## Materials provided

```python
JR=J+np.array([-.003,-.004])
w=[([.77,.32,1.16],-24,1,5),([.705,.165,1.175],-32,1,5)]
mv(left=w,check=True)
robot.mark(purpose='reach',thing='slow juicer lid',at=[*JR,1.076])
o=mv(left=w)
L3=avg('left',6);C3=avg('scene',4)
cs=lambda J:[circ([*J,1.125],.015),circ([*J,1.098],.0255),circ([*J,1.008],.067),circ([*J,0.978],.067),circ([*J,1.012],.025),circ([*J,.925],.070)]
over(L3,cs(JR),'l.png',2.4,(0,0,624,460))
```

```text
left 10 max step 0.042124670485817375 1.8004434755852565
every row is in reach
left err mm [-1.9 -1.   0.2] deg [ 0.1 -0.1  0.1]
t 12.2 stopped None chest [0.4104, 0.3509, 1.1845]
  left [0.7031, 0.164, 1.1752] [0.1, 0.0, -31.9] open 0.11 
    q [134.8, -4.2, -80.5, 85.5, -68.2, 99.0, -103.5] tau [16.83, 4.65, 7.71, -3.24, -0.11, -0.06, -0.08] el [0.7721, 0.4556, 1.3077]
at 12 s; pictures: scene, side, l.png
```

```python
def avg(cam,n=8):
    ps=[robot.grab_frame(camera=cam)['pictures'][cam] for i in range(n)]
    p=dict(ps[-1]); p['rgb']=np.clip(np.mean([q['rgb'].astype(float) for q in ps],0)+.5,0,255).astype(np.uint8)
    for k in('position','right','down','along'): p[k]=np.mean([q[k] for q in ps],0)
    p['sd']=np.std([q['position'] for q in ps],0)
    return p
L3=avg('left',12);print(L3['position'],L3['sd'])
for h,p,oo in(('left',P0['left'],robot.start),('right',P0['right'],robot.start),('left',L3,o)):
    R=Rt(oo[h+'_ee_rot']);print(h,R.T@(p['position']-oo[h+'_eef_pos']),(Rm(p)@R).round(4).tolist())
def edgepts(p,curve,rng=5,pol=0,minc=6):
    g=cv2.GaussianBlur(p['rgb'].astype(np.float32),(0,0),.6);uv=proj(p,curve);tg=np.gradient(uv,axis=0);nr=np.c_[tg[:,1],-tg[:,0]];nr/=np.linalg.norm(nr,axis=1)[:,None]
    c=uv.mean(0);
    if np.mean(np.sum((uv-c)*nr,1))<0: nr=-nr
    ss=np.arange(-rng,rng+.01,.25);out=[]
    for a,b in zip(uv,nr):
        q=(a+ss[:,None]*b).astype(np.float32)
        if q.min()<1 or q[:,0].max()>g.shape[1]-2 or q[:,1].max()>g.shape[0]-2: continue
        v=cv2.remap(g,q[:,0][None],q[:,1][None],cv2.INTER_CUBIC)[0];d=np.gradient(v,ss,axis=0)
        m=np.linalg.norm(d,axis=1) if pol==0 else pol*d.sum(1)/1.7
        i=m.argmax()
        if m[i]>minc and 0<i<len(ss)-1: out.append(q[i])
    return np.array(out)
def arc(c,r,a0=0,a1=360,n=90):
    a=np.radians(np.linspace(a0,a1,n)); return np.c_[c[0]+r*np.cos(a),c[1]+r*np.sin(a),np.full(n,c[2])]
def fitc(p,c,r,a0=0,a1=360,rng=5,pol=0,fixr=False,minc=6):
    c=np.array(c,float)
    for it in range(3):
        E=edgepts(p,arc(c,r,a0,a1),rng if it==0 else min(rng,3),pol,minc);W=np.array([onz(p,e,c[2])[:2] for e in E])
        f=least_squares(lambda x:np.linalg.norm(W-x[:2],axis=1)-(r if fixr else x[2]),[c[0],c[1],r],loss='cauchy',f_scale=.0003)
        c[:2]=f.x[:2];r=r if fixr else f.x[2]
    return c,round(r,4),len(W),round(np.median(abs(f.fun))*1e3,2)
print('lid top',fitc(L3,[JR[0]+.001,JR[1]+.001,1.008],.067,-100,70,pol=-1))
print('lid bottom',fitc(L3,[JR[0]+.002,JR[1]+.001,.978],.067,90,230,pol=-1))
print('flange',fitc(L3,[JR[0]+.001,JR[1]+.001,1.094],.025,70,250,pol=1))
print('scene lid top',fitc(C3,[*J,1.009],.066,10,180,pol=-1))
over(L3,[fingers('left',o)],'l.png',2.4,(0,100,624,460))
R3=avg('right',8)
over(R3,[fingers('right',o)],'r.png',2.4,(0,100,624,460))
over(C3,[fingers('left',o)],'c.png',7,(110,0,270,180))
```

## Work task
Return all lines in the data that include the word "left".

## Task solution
mv(left=w,check=True)
o=mv(left=w)
L3=avg('left',6);C3=avg('scene',4)
left 10 max step 0.042124670485817375 1.8004434755852565
left err mm [-1.9 -1.   0.2] deg [ 0.1 -0.1  0.1]
  left [0.7031, 0.164, 1.1752] [0.1, 0.0, -31.9] open 0.11 
L3=avg('left',12);print(L3['position'],L3['sd'])
for h,p,oo in(('left',P0['left'],robot.start),('right',P0['right'],robot.start),('left',L3,o)):
over(L3,[fingers('left',o)],'l.png',2.4,(0,100,624,460))
over(C3,[fingers('left',o)],'c.png',7,(110,0,270,180))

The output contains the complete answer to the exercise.